Leroy Sané sieht bei Österreich gegen Deutschland nach Tätlichkeit im Testspiel glatt Rot - ein Ausraster mit Folgen

Die deutsche Nationalmannschaft hat sich am Dienstag im Nachbarschaftsduell mit Österreich blamiert (0:2). Für den negativen Höhepunkt des Abends sorgte dabei Leroy Sané, der sich zu einer Tätlichkeit gegen Philipp Mwene hinreißen ließ und folglich glatt Rot sah (59.). Es ist der erste Platzverweis in der Karriere des Bayern-Stars. Ausgerechnet dieser hat gerade im Hinblick auf die Heim-EM Folgen.

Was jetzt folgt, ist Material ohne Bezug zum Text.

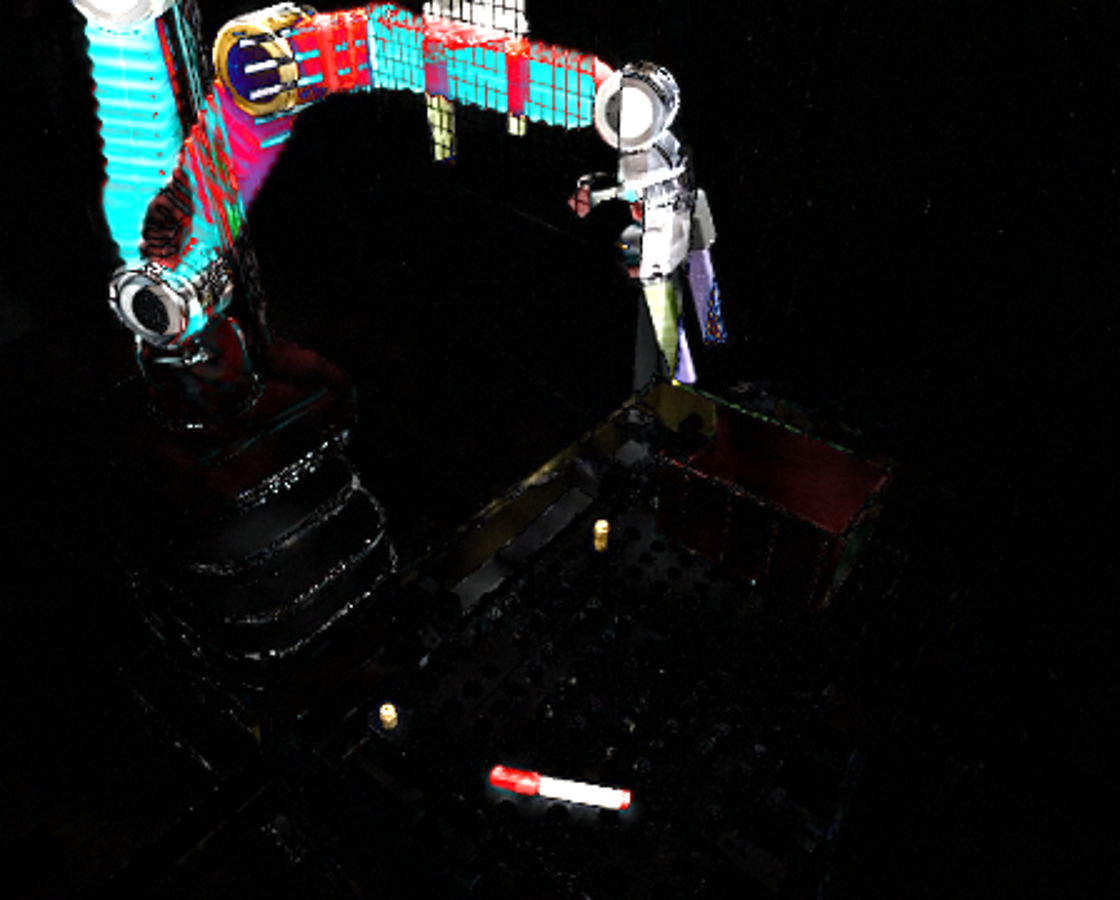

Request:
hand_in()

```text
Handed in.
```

Nach Sané-Ausraster: Nagelsmann fordert "Drecksack-Mentalität"

Quelle: Perform

Knapp eine Stunde war am Dienstagabend im Ernst-Happel-Stadion zu Wien gespielt, als die Emotionen auf dem Rasen hochkochten.
Sané brachte Gegenspieler Mwene auf Höhe des Mittelkreises mit einem Tritt von hinten in die Beine zu Boden. Sichtlich verärgert ob jenes Fouls sprang der österreichische Nationalspieler in Diensten des FSV Mainz 05 sofort auf, stellte den Täter zur Rede und drückte dabei den Kopf des Bayern-Stars, der bei der Aktion zuvor selbst zu Fall gekommen war und sich gerade erst wieder aufgerappelt hatte, mit der rechten Hand unsanft weg.
Daraufhin brannten bei Sané die Sicherungen durch. Der 27-Jährige schob Mwene im Gerangel beide Hände ins Gesicht und schubste ihn so energisch weg. Der Österreicher fiel zu Boden, wo er sich krümmte und dabei beide Hände vor das Gesicht schlug. Der slowenische Schiedsrichter Slavko Vincic zögerte nicht lange und zeigte Sané die Rote Karte (59.). Mwene kam indes mit Gelb davon.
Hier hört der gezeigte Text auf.